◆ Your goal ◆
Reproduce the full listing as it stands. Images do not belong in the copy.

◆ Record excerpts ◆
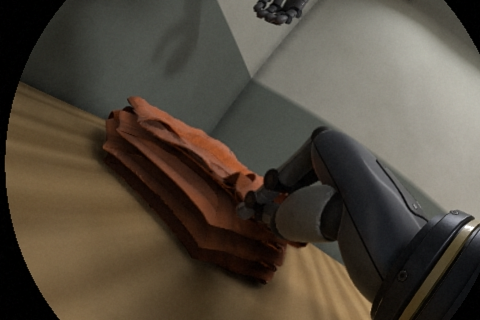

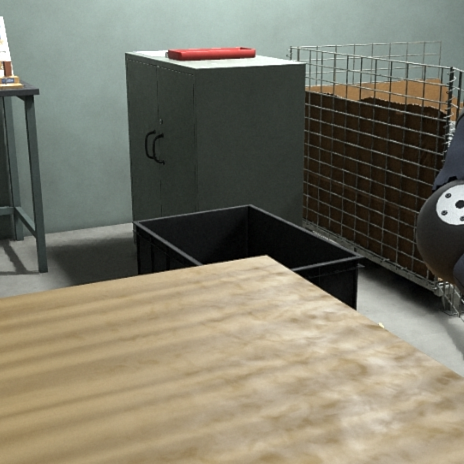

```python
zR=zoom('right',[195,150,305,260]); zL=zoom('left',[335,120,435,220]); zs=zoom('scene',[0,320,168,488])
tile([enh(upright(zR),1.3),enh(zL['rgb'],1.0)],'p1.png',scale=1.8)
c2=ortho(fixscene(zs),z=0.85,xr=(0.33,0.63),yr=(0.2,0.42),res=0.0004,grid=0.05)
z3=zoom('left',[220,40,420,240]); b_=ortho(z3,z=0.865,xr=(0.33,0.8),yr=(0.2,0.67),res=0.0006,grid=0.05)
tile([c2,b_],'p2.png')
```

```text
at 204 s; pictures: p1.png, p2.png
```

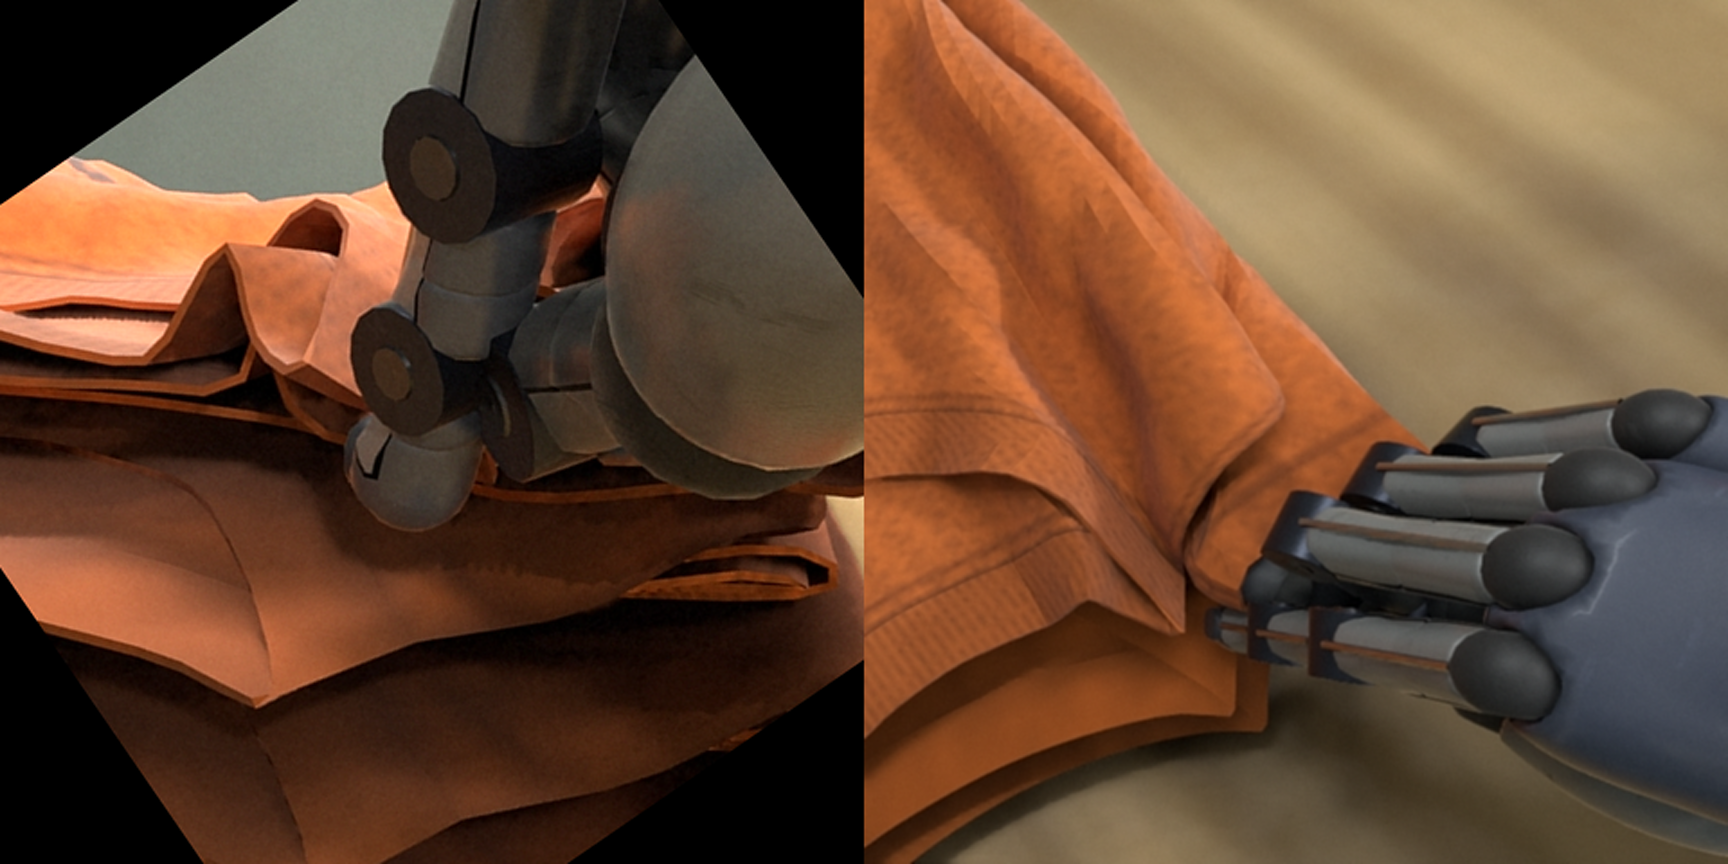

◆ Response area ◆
```python
zR=zoom('right',[195,150,305,260]); zL=zoom('left',[335,120,435,220]); zs=zoom('scene',[0,320,168,488])
tile([enh(upright(zR),1.3),enh(zL['rgb'],1.0)],'p1.png',scale=1.8)
c2=ortho(fixscene(zs),z=0.85,xr=(0.33,0.63),yr=(0.2,0.42),res=0.0004,grid=0.05)
z3=zoom('left',[220,40,420,240]); b_=ortho(z3,z=0.865,xr=(0.33,0.8),yr=(0.2,0.67),res=0.0006,grid=0.05)
tile([c2,b_],'p2.png')
```

```text
at 204 s; pictures: p1.png, p2.png
```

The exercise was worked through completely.